Nouvelle déclinaison de l’influence des Etats dans, le « soft power » (littéralement la puissance douce) est de plus en plus retenu comme le critère le plus utilisé pour prendre la mesure, voire quantifier la capacité d’un État à influencer indirectement les relations internationales par la culture, les valeurs, la politique étrangère et la réputation, plutôt que par la coercition. Les États-Unis, la Chine, le Royaume-Uni, le Japon, l’Allemagne et la France dominent le classement mondial, utilisant le cinéma, la technologie, le tourisme et le sport pour séduire.
Le cabinet de conseil britannique Brand Finance vient de publier son classement annuel des pays les plus influents au monde, connu sous le nom de Global Soft Power Index.
Pour établir ce classement, Brand Finance s’appuie sur les réponses d’un vaste panel de plus de 170 000 personnes issues de 101 marchés à travers le monde.
Les principaux indicateurs utilisés comprennent : la réputation générale et l’image perçue d’un pays à l’étranger ; l’efficacité des institutions publiques, l’attractivité culturelle, l’ouverture aux talents et aux investissements étrangers, la capacité d’innovation, ainsi que l’influence diplomatique et l’engagement multilatéral.
En 2026, parmi 193 pays évalués, la Tunisie se classe 75e au niveau mondial en termes de soft power, avec un score de 36,7, soit une légère progression de 0,4 % par rapport à l’année précédente. Comparée à l’édition 2025, elle gagne quatre places.

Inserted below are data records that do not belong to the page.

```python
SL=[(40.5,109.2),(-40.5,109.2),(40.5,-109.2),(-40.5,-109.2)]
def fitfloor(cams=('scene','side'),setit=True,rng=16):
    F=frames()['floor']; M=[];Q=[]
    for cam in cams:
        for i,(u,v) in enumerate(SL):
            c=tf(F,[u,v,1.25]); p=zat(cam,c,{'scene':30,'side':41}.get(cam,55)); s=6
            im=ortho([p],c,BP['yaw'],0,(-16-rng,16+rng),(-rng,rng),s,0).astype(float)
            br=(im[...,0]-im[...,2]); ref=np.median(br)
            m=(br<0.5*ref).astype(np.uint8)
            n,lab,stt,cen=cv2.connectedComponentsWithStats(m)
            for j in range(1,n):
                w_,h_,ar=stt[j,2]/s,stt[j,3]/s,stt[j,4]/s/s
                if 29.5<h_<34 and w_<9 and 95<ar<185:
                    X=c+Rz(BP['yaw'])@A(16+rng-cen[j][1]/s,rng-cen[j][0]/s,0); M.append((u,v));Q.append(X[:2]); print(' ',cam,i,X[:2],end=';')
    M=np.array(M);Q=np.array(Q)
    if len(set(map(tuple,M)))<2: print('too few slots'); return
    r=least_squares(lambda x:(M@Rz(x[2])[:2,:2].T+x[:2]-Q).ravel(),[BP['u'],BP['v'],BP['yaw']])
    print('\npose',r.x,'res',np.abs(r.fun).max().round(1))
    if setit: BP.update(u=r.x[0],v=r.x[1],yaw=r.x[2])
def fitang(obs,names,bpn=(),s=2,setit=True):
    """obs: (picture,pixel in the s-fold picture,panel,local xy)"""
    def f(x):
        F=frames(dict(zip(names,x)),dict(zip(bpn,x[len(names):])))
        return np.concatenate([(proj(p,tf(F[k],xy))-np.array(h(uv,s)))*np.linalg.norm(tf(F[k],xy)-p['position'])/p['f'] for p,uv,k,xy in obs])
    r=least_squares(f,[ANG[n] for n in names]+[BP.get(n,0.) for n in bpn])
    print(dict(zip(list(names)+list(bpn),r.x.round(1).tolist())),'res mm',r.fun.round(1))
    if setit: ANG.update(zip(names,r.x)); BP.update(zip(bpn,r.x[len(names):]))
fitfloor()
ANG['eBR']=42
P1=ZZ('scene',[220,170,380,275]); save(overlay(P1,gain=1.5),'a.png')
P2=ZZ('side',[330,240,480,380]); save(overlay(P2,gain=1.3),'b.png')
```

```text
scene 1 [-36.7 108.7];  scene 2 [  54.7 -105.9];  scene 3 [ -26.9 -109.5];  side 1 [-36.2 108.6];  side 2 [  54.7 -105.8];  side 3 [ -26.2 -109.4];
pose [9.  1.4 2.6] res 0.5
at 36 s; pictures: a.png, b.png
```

Sur le continent africain, la Tunisie occupe la 6e place, devancée par ses trois voisins : l’Égypte, premier pays africain avec un score de 44,8 et 40e au niveau mondial ; le Maroc, qui maintient sa position de 2025 à la 50e place mondiale avec un score de 40,6 ; et l’Algérie, juste devant la Tunisie, à la 74e place mondiale avec un score de 36,8.
D’autres pays africains se distinguent, comme l’Afrique du Sud, 43e au classement mondial avec un score de 43, se positionnant ainsi comme le deuxième pays le plus influent d’Afrique après l’Égypte.
Tous les pays africains en deçà de la note moyenne de 50/10
Globalement, aucun pays africain n’atteint la note moyenne de 50/100 dans le classement 2026 de Brand Finance. La majorité des pays du continent se situent donc dans la partie inférieure du classement.
À l’échelle mondiale, les États-Unis conservent la première place de l’Indice mondial de puissance douce 2026, avec un score de 74,9, malgré un net déclin de leur réputation et de leur image globale. La Chine les suit de près en deuxième position avec un score de 73,5.
Le Japon se classe troisième avec un score de 70,6, devant le Royaume-Uni (69,2). L’Allemagne, pays le plus influent de l’Union européenne, complète le top 5 avec un score de 67,7.
Dans le monde arabe, les Émirats arabes unis sont le seul pays à figurer dans le top 10 mondial, se classant 10e avec un score de 59,4. Ils sont suivis par l’Arabie saoudite, 17e, et le Qatar, 20e.
À l’autre bout du classement, les pays les moins influents sont généralement de petits États insulaires ou ceux qui ont une faible visibilité sur la scène internationale. Parmi eux figurent les Comores, les Samoa et Sao Tomé-et-Principe, des pays qui, faute de ressources et de visibilité internationale, peinent à peser sur les circuits diplomatiques, économiques et culturels.